その国の子どもをどんな国民に育てたいのかという国のビジョンが、もっとも顕著に現れる本…それが、教科書である。

二宮皓監修の『こんなに違う! 世界の教科書』は、日本の教育研究者たちが、日本を含めた世界11カ国における小学校の国語教科書について、比較教育学の視点から解説した、興味深い本だ。実際に使用されている教科書の中身もたくさん掲載されており、その国の子どもたちが学んでいる物語や詩も読むことができる。

個人的に私が初めて知ることが多く、おもしろかったのは、ケニアの章だ(第10章)。ケニアと聞けばサファリ! と想像する人は少なくないと思うが、ケニアの初等教育について知っている人はどれくらいいるだろう? この本によれば、ケニアでは、レベルの高い小学校は制服や補習の経費がかかるために富裕層が集まり、小学校卒業時にある国家統一テストの結果でどの中学校に進学できるかが決まるなど、日本より学校の序列化が進む学歴社会なのだという。また、ケニアには多くの民族が共存しているため、教科書で特定の民族的英雄を取り上げて対立を招かないよう、日本の教科書によくでてくるような歴史上の有名人物の「偉人伝」はほとんどないのだそうだ。

ちなみに、この本が根ざしている比較教育学とは、「海外の教育と日本のそれを比較検討して日本の教育を深く理解し、改善する」ことや「教育とその背景を通じて相手の国を深く理解する」ことを目的としている。この本の中では上記で紹介したアメリカ、ケニアのほかにも、イギリス、フランス、ドイツ、フィンランド、ロシア、中国、韓国、タイの教科書が取り上げられており、各国の教科書の特色や教育制度の特徴を、日本の教育と比較しながら読んでみるのもおもしろいだろう。さらに、その国の子どもたちがどのような教科書で学んでいるのかを知ることで、その国民性や文化を理解する手助けになるかもしれない。

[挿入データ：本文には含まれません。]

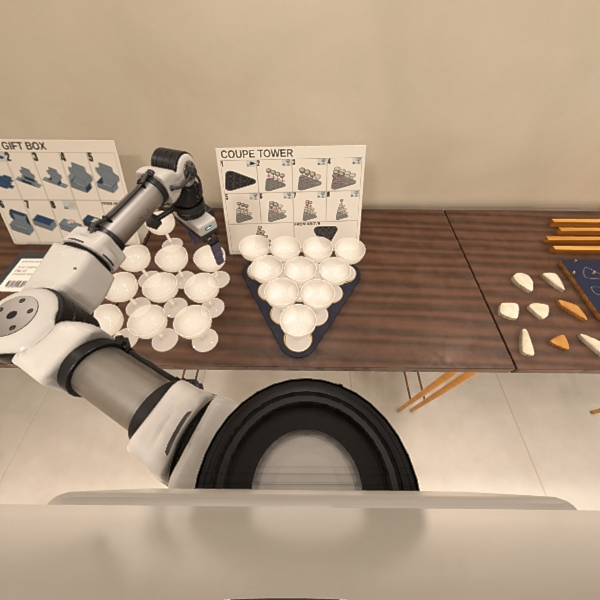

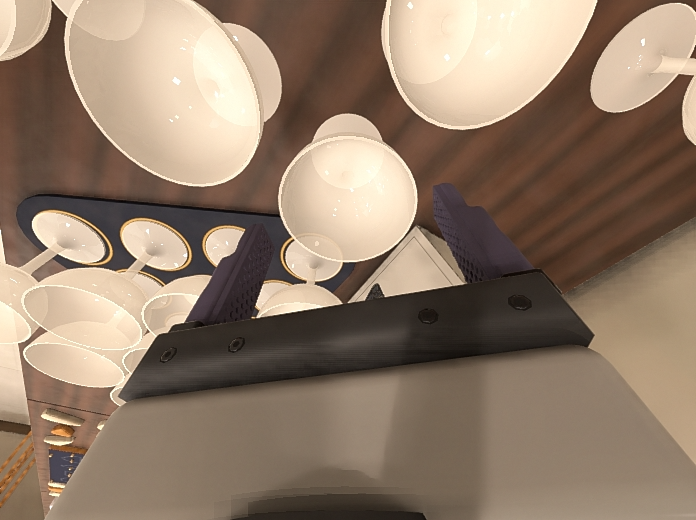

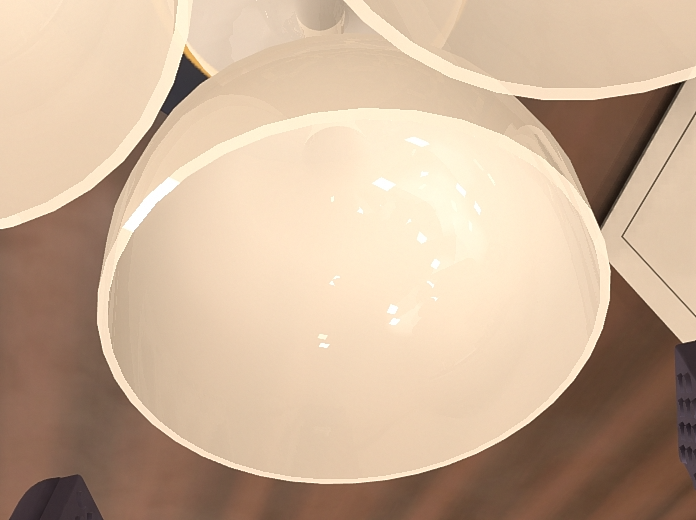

今、日本で起こっている様々な教育問題に興味のある人をはじめ、外国の人々や文化をもっと知りたい多くの人にもオススメの1冊だ。


教科書で扱われるテーマもさまざまだ。ドイツの教科書では、社会的問題となっている外国人労働者流入や失業の問題が取り上げられている

中国の「4代発明(火薬・羅針盤・製紙・活版印刷)」は日本の学校でも習ったことがあったが、実は、麻酔も中国で発明されていたらしい。知らなかった!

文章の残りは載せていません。